Clinical Trial Details — Status: Recruiting

Administrative data

• NCT number: NCT05688969
• Other study ID #: 1P50AR080596-01
• Status: Recruiting
• Phase: N/A
• Start date: June 14, 2023
• Est. completion date: December 2028

Study information

• Verified date: August 2023
• Source: Massachusetts General Hospital
• Contact: Mackenzie Jordan
• Phone: 617-726-6129
• Email: MRJORDAN[@]mgh.harvard.edu
• Is FDA regulated: No
• Study type: Interventional

Clinical Trial Summary

The aim of this study is to investigate the effect of romosozumab on bone cells during early and late phases of treatment.

Description:

The investigators will perform paired iliac crest bone biopsies in postmenopausal women who meet standard romosozumab treatment indications and are being prescribed romosozumab by their treating physician.
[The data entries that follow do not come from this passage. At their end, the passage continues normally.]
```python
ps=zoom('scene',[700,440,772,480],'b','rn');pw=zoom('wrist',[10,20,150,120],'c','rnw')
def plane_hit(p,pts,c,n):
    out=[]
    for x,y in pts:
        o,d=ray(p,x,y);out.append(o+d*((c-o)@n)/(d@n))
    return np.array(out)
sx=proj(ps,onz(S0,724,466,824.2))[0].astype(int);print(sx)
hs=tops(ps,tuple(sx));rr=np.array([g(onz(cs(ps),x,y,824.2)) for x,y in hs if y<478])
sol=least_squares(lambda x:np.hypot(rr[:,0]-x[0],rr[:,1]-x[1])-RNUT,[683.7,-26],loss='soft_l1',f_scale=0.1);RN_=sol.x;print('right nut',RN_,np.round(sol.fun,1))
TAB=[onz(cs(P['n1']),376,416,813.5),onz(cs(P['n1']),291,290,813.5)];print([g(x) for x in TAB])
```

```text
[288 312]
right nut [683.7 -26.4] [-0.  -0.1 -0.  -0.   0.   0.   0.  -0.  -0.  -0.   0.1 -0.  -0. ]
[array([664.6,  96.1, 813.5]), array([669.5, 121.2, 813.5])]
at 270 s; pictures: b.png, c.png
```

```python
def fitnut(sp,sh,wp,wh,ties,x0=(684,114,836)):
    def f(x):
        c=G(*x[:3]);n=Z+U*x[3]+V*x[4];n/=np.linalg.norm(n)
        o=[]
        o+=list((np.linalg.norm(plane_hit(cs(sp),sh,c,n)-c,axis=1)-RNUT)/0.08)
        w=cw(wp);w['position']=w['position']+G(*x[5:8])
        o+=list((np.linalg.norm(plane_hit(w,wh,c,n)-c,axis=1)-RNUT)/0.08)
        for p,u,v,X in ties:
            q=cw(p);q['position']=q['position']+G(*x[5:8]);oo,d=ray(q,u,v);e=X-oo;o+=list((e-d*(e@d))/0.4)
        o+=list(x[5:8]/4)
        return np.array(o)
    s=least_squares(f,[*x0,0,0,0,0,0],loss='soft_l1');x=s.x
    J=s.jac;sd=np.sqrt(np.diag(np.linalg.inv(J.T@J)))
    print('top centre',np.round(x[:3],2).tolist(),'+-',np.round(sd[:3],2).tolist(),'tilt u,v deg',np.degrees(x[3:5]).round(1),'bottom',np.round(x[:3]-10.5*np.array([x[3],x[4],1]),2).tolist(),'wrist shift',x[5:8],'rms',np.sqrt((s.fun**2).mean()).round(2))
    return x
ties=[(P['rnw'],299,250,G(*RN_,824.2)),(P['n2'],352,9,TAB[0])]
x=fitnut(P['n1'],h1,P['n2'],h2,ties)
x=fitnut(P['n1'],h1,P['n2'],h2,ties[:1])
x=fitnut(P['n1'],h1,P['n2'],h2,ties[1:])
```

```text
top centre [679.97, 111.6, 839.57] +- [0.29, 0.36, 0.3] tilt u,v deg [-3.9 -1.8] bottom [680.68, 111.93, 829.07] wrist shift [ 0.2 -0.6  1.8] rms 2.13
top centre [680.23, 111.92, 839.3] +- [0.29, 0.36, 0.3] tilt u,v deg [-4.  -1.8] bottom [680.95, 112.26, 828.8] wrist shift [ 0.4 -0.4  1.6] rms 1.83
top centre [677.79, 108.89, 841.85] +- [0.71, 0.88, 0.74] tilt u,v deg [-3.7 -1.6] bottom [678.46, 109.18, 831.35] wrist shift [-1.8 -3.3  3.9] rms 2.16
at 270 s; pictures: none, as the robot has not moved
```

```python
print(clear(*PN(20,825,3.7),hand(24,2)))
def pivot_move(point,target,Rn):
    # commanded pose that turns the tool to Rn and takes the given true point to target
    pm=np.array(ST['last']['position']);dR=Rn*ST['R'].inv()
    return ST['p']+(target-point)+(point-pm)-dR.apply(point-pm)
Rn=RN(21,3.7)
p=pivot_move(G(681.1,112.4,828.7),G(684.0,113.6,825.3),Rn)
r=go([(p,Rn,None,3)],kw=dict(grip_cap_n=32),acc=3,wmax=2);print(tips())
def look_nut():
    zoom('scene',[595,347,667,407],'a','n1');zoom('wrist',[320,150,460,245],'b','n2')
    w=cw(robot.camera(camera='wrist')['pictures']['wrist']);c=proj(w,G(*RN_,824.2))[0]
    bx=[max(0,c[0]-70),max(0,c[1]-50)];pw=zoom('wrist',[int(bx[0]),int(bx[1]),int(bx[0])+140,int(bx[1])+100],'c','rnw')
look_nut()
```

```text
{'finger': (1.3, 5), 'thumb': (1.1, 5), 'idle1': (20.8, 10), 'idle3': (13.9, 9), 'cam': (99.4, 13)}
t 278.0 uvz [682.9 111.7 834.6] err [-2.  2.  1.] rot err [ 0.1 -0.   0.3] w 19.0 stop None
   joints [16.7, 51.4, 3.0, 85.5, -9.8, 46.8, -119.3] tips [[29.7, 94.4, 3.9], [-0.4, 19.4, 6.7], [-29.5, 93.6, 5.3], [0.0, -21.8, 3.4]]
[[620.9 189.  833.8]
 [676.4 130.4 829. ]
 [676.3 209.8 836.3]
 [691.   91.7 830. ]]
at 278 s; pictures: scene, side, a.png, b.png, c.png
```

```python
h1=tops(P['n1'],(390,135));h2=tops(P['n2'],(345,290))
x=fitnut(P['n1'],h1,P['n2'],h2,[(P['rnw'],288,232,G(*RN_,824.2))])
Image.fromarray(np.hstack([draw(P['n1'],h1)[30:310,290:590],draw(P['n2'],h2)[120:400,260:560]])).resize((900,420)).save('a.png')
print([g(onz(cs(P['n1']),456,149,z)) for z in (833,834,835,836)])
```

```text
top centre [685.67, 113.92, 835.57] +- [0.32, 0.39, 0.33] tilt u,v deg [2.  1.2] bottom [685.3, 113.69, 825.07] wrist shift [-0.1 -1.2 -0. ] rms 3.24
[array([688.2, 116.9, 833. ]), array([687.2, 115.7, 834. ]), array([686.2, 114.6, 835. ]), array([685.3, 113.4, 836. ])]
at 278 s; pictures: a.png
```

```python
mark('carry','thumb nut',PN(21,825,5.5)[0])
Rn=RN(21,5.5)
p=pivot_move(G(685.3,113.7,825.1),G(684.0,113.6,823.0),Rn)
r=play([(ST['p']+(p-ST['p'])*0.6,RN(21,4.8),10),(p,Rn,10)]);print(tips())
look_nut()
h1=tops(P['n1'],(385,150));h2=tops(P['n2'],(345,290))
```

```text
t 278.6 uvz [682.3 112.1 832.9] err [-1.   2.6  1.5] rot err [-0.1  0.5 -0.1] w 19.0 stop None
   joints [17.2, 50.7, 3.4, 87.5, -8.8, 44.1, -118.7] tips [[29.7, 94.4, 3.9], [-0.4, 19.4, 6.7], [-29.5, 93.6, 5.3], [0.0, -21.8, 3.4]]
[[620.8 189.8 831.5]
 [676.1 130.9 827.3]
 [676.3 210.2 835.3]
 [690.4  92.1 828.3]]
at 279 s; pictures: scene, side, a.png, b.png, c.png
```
All study volunteers will have a bone biopsy procedure prior to starting therapy, and then an identical procedure at the contralateral side either 3-6 weeks ("early") or 6-8 months ("late") after starting therapy. This is not a randomized clinical trial testing the efficacy of a drug - the investigators will not be assigning volunteers to a specific osteoporosis therapy, though the investigators will randomize volunteers to either the early or late second biopsy.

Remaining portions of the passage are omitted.